I stare at the empty space where he stood, my heart beating too fast for someone who just had a business meeting.
What was that?
That look. That pause. Like he was trying to tell me something without saying it. Like he was giving me one last chance to run.
Or maybe warning me that running wouldn't help.
I grab the contract and flip through the pages.
Legal jargon. Salary breakdowns. Benefits packages that make my eyes water.
There's a confidentiality clause that spans three pages.
A non-disclosure agreement. Something about "discretionary matters" that I'm pretty sure translates to whatever you see, you pretend you didn't.
Three thousand a week.
I set the papers down. Pick them up again.
They're paying you enough to forget what you see.
Normal households don't pay this much and don't have armed drivers and security gates and family dinners where everyone sits like they're expecting an attack. And most importantly, normal households don't make you sign confidentiality agreements longer than rental leases.
They're criminals?
The word feels too big. Too dramatic. Like something from a movie.
But the contract in my hands feels very real.
I drop it on the coffee table and press my palms against my eyes until I see stars.
Think, Kristen. Think.
Twelve thousand a month. For two months. That's twenty-four thousand dollars.
I could pay off some months of Lily's medical debt. I could build a savings cushion. I could breathe for the first time in years.
And after?
The Sartoris know people. That much is obvious. Rich people always know other rich people. If I do this job well. Meaning if I keep my head down and my mouth shut and manage their household without incident, they could recommend me to someone else.
Or they could get you killed.
I laugh out loud. It sounds hysterical in the empty apartment.
Killed. Like I matter enough to kill.
I'm nobody. A single mom from the South Side with a talent for CPR. Whatever the Sartoris are involved in, I'm not important enough to be a threat.

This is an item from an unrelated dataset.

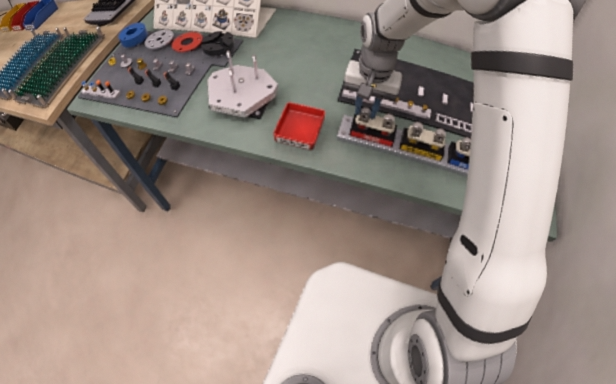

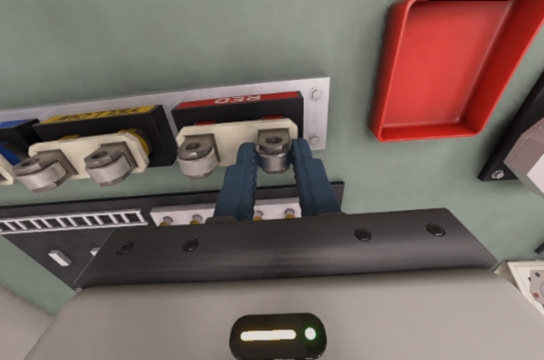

I just need to clean their house and manage their staff and not ask questions.
How hard can that be?
Or I could keep applying to restaurants and retail stores and hope someone takes a chance on a woman with gaps in her resume and a kid who needs health insurance.
But we both know I won't.
Because I'm out of options.
The Sartoris are offering me a lifeline.
All I have to do is grab it and not look too closely at what's attached.
I pick up the contract again. Read through every page twice. The salary is listed in clear black type. So is the health insurance. So is the transportation allowance.
This is either the smartest thing you've ever done or the dumbest.
Probably both.
I find a pen in the kitchen drawer and sign my name on the dotted line.
Kristen Thomas.
Two months.
I can survive anything for two months.